Comment devient-on institutrice pour mal voyants ?

J’ai été enseignante pendant 13 ans avant de me spécialiser pendant un an en apprenant le braille. J’ai toujours été sensible aux handicaps et il m’arrivait souvent d’intégrer des enfants handicapés lorsque j’étais en maternelle disons « traditionnelle. » Il faut savoir que l’on doit scolariser tous les enfants à partir de 6 ans mais, en maternelle, ce n’est pas obligatoire. Si un enfant comporte de lourds handicaps ou des troubles importants du comportement, il est souvent difficile de l’inscrire en maternelle. C’est donc l’inspecteur d’Académie qui propose à des enseignants qu’il sait disons, plus sensibles, plus ouverts, de scolariser ces enfants. Après ces trois années en maternelle, les élèves qui ne peuvent suivre un cycle « normal » sont regroupés très souvent dans des classes spécialisées en fonction de leur handicap.

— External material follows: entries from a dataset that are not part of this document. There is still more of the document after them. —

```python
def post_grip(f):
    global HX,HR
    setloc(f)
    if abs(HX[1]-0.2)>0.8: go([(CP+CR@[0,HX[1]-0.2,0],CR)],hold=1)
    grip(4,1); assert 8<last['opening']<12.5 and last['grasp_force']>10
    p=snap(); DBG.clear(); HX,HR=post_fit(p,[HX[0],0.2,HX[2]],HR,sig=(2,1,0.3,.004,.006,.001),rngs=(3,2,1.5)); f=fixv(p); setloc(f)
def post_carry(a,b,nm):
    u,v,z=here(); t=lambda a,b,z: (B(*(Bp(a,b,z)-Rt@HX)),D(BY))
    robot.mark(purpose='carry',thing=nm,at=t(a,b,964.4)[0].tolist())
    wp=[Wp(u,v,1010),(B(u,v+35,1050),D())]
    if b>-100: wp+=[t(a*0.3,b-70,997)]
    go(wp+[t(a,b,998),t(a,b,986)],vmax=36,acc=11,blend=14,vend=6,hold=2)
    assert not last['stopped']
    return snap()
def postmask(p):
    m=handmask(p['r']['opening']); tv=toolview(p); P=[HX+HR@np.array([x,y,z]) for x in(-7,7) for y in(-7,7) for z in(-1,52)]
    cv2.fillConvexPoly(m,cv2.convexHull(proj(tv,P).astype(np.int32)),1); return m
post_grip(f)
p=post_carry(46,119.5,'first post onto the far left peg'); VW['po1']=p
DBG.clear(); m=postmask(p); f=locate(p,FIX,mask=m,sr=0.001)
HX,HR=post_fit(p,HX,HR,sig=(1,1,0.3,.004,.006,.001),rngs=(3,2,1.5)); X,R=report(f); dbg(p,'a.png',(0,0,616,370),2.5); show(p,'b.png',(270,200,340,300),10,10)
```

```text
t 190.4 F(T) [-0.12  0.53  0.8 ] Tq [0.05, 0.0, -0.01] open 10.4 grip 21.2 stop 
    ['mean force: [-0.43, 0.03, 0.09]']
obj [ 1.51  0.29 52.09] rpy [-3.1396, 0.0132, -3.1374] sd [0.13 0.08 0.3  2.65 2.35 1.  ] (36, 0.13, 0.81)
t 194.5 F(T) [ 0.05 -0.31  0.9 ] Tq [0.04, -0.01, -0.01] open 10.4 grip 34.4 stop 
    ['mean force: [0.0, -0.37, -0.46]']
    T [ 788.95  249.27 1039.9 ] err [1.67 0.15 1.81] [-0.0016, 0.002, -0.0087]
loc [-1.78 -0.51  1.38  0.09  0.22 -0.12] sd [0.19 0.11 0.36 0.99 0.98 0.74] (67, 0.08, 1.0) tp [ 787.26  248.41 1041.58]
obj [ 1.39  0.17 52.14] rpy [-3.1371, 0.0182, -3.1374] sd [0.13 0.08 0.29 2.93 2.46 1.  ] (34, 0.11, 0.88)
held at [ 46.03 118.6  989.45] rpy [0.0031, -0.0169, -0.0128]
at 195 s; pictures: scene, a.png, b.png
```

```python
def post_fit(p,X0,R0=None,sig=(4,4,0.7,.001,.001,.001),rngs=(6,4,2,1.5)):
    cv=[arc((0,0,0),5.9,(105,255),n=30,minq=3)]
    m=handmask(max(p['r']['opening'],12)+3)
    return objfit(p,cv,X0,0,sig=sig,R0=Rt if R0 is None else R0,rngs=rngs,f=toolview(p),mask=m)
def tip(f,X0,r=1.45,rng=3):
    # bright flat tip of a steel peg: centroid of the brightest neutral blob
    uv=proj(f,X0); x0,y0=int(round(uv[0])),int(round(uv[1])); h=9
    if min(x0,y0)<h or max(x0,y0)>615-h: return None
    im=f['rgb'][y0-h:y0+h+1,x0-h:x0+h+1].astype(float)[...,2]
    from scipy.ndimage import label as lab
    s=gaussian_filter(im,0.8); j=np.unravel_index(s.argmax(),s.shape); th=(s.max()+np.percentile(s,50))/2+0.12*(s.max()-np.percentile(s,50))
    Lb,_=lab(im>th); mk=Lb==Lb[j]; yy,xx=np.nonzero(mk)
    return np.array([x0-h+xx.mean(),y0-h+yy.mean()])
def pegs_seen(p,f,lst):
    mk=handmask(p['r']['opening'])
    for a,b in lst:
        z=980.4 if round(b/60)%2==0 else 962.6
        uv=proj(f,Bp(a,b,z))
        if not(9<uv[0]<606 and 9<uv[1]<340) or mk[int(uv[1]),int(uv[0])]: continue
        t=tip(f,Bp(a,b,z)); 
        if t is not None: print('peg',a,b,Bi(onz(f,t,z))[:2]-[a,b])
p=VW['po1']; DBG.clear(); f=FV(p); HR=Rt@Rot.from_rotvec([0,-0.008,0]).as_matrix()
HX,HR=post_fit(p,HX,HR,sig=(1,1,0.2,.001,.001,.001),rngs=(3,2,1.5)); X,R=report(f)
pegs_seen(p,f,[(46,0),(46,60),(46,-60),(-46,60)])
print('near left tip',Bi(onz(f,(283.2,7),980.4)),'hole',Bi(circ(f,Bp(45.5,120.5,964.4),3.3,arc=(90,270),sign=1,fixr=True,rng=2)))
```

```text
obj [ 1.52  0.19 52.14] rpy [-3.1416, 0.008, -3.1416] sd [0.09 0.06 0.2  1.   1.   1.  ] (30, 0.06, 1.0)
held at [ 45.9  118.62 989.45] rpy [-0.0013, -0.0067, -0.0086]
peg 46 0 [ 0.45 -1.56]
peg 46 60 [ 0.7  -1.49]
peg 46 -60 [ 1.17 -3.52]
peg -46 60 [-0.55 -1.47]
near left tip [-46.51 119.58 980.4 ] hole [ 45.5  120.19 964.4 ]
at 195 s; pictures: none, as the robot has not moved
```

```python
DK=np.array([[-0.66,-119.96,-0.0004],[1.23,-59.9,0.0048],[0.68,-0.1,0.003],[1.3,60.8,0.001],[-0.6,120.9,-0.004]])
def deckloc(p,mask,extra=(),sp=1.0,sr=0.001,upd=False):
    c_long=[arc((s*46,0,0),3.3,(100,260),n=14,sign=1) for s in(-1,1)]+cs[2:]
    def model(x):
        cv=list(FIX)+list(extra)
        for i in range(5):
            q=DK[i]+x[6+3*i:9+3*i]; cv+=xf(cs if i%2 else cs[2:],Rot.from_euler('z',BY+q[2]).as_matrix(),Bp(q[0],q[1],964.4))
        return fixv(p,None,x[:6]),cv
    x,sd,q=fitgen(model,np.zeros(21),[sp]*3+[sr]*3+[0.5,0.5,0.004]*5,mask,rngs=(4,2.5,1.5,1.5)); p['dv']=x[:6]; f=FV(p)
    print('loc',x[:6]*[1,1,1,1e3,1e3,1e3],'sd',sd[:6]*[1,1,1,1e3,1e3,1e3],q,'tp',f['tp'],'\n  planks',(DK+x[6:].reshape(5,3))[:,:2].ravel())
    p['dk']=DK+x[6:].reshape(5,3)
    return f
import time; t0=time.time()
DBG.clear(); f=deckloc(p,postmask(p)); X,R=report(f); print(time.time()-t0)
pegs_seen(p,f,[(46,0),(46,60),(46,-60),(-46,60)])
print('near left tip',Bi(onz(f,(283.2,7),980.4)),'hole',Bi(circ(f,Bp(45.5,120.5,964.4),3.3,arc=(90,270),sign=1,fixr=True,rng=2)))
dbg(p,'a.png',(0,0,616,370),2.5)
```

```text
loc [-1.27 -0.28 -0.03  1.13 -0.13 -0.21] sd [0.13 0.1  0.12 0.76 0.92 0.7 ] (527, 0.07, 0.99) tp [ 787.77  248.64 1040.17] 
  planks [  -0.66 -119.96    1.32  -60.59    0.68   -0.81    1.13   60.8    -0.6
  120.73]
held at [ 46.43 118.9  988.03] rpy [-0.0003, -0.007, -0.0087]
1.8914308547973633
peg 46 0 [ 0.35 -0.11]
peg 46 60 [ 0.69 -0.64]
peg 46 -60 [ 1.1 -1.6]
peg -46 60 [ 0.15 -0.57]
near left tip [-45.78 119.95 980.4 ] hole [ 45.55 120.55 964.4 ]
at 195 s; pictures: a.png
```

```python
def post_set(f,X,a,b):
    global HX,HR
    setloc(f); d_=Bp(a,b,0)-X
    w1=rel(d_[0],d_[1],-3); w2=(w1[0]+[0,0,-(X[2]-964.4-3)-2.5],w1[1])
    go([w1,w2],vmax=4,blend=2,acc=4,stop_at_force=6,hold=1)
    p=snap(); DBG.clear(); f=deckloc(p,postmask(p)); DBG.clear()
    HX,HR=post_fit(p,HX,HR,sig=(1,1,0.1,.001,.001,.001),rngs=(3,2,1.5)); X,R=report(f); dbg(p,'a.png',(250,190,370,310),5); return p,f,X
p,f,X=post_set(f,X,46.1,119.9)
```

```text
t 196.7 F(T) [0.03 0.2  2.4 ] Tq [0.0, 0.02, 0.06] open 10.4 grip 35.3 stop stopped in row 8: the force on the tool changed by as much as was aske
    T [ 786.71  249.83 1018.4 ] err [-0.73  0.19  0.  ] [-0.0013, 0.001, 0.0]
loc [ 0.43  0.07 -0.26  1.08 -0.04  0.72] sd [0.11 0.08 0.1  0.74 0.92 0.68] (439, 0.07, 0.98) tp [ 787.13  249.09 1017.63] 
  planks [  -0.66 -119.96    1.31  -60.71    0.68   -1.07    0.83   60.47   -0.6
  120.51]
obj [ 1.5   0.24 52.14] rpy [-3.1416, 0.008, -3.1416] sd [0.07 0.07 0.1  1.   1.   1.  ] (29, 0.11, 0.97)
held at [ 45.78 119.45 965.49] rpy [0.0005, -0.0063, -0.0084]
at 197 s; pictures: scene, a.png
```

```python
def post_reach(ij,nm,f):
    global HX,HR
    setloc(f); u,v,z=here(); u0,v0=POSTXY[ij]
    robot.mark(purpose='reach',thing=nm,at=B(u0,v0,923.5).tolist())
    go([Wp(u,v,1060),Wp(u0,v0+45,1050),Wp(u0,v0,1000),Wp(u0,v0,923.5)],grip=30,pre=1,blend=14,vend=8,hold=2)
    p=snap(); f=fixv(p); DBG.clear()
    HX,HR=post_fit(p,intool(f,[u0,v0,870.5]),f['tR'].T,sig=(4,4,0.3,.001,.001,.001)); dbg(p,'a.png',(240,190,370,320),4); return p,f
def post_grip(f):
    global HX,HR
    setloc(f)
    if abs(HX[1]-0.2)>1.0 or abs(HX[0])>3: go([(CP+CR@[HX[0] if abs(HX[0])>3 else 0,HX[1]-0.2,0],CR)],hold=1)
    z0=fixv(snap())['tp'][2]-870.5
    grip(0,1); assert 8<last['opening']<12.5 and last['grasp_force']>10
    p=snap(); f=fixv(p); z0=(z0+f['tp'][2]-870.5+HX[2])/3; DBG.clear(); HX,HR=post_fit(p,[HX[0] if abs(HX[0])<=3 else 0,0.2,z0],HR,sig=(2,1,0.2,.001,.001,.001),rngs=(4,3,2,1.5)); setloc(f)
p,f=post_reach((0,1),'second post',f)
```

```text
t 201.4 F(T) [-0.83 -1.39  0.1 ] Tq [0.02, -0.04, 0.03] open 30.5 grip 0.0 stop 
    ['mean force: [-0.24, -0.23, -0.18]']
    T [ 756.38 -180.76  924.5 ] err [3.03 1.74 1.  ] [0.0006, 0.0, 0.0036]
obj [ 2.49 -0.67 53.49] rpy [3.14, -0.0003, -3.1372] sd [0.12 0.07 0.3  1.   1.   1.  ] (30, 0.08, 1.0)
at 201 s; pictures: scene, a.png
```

Scolariser des enfants en maternelle lorsqu’on a déjà plus de vingt élèves doit être une chose compliquée !

Dans mon école, j’étais un « problème » pour les autres. Lorsque j’ai commencé à intégrer des enfants handicapés dans ma classe, les autres enseignants se sont sentis obligés de me suivre. Il est vrai que la première fois, lorsque j’ai intégré une petite fille sourde, j’ai décidé cela sur un coup de cœur et je n’ai même pas pensé à en parler à mes collègues. Attention, je ne juge aucunement ceux ou celles qui refusent de prendre un enfant handicapé dans leur classe car c’est vraiment difficile. Il faut savoir que, dans le système scolaire traditionnel, un enseignant qui a 25 élèves et qui décide de prendre un enfant handicapé n’aura pas pour autant plus d’aides. Il faut donc vraiment avoir l’envie, la patience, le courage de le faire.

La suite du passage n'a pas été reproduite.